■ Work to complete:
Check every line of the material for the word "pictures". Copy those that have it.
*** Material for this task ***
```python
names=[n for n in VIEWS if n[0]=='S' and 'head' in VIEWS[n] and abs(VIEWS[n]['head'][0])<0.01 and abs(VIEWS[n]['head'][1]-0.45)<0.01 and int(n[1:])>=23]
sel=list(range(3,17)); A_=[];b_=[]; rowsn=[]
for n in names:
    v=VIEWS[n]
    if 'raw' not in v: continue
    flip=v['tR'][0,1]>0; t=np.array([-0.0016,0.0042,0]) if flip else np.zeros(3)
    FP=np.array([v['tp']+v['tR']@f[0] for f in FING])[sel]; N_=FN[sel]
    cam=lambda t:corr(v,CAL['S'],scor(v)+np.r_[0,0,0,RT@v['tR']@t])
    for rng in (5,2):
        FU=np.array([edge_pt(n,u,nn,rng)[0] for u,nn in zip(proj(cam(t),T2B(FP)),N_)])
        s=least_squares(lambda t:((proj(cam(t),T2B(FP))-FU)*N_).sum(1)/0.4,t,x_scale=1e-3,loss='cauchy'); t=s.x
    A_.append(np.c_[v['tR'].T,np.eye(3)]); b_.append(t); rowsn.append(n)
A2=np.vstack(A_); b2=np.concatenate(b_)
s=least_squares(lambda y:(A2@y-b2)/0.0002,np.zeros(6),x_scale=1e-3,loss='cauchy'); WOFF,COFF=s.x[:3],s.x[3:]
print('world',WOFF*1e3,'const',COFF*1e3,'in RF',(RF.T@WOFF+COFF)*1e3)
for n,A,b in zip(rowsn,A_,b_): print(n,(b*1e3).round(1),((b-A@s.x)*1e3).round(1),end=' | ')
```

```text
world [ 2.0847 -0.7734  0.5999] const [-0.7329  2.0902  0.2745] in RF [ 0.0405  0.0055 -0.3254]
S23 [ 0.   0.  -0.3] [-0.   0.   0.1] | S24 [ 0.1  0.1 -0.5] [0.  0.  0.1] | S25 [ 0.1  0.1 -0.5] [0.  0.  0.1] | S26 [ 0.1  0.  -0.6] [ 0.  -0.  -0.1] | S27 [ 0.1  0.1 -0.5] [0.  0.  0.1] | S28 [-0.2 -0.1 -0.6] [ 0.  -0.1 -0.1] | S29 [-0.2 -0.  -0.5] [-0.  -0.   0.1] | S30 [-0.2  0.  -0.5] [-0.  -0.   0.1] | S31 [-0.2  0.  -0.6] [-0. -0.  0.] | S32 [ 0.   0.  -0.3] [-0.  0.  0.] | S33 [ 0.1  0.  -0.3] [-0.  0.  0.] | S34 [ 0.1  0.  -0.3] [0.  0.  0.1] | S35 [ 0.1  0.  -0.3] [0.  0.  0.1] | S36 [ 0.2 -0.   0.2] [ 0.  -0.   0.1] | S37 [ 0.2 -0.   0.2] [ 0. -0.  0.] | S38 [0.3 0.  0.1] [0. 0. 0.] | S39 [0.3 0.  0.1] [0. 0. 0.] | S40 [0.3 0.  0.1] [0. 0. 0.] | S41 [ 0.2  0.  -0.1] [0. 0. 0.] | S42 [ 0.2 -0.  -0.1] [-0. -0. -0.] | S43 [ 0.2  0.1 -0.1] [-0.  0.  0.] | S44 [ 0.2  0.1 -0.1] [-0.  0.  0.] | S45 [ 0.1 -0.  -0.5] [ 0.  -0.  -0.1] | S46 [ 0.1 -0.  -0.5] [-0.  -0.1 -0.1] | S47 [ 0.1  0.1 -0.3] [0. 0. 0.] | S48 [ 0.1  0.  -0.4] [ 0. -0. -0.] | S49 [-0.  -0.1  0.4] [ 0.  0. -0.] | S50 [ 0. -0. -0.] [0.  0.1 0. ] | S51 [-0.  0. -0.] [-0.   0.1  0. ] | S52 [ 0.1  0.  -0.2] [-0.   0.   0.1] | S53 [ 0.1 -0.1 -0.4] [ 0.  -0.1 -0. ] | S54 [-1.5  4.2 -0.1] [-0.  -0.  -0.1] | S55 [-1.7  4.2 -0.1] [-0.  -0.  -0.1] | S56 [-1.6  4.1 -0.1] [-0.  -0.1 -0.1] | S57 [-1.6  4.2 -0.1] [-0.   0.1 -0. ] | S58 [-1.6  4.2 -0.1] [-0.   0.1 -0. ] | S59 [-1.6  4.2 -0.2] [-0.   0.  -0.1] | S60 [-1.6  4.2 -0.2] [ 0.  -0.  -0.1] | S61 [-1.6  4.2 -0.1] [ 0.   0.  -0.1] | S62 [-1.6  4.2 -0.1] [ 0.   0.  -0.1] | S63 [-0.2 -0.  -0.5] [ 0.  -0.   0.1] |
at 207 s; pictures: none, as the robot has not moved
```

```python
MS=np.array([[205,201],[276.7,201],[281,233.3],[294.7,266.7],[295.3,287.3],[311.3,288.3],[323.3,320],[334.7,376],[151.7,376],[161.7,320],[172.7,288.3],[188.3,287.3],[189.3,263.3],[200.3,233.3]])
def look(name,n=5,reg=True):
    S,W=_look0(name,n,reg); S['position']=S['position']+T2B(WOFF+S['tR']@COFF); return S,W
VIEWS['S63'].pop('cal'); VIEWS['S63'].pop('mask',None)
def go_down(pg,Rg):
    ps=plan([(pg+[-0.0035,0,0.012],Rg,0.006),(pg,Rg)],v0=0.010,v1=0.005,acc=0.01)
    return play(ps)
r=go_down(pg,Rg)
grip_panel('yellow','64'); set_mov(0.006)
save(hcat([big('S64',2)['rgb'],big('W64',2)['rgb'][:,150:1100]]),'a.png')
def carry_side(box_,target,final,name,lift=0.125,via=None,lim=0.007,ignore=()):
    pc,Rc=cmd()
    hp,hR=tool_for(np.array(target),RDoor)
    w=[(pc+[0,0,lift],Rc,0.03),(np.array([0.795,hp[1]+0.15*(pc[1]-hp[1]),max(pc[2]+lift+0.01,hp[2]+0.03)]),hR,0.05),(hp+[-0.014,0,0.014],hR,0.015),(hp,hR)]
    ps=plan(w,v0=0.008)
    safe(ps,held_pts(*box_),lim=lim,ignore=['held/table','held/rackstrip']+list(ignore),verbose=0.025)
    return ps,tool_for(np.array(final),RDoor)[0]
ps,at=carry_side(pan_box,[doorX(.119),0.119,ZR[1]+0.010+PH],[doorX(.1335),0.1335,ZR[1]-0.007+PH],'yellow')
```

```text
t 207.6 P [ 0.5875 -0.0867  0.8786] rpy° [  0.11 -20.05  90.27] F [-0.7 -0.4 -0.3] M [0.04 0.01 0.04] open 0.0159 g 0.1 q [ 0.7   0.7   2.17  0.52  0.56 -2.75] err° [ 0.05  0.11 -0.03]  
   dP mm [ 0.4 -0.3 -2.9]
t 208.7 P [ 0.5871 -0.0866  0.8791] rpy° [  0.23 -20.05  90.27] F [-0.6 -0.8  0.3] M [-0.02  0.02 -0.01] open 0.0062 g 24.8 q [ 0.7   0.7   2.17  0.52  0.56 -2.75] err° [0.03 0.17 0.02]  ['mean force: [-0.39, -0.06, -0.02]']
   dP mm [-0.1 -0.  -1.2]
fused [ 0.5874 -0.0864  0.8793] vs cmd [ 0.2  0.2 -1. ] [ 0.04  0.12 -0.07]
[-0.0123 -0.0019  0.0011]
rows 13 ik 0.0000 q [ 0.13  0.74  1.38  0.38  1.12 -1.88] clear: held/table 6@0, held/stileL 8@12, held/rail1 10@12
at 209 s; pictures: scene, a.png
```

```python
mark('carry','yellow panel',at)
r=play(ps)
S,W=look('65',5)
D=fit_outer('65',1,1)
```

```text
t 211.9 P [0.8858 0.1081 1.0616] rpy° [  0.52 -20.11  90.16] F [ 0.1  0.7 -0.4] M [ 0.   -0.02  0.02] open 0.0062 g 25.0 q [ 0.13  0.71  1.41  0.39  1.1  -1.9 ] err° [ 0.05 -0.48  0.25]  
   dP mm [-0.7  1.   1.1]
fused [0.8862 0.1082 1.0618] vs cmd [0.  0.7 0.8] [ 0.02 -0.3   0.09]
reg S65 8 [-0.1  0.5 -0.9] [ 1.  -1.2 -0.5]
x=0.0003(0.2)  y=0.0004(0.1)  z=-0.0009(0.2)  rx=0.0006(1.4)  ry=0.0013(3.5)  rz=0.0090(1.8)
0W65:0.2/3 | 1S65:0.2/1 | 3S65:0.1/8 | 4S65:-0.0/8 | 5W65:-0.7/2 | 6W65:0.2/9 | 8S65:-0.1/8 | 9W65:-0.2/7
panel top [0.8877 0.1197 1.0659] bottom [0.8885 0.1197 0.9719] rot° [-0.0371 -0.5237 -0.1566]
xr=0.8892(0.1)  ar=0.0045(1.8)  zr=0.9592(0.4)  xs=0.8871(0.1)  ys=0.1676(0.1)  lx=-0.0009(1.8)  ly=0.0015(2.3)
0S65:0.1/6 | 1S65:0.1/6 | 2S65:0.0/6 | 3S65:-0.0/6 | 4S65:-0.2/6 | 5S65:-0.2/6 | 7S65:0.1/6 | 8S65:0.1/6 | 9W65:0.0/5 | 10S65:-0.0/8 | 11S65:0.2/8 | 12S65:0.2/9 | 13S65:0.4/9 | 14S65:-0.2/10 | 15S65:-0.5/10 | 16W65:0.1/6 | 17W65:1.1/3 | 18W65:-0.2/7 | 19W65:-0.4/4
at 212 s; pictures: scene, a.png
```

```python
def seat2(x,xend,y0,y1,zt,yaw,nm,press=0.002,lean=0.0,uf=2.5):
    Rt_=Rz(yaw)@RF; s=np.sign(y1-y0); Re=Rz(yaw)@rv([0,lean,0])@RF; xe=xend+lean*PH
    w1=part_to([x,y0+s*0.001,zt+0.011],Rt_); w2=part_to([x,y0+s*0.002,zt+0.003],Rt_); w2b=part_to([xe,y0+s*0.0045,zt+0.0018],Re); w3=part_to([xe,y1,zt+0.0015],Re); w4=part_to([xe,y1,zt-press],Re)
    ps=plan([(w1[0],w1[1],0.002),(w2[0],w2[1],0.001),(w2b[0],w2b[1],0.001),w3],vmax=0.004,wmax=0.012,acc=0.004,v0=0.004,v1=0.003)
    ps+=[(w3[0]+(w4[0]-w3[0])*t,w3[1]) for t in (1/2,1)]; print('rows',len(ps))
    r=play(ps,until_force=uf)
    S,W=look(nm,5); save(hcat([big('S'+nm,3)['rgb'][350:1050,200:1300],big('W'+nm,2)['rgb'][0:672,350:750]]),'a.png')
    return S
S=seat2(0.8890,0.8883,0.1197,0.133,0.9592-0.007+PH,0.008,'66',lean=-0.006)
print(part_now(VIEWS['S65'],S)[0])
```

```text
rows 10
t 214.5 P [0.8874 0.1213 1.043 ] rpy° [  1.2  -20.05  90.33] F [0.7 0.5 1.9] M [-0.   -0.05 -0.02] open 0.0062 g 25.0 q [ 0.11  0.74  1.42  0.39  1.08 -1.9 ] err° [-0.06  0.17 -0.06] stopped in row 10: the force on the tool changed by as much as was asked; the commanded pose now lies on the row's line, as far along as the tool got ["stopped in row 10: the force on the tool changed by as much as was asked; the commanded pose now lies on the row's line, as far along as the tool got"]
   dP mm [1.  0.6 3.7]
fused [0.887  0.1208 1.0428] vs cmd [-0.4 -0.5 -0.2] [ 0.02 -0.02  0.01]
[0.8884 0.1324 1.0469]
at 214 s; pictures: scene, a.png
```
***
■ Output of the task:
at 207 s; pictures: none, as the robot has not moved
at 209 s; pictures: scene, a.png
at 212 s; pictures: scene, a.png
at 214 s; pictures: scene, a.png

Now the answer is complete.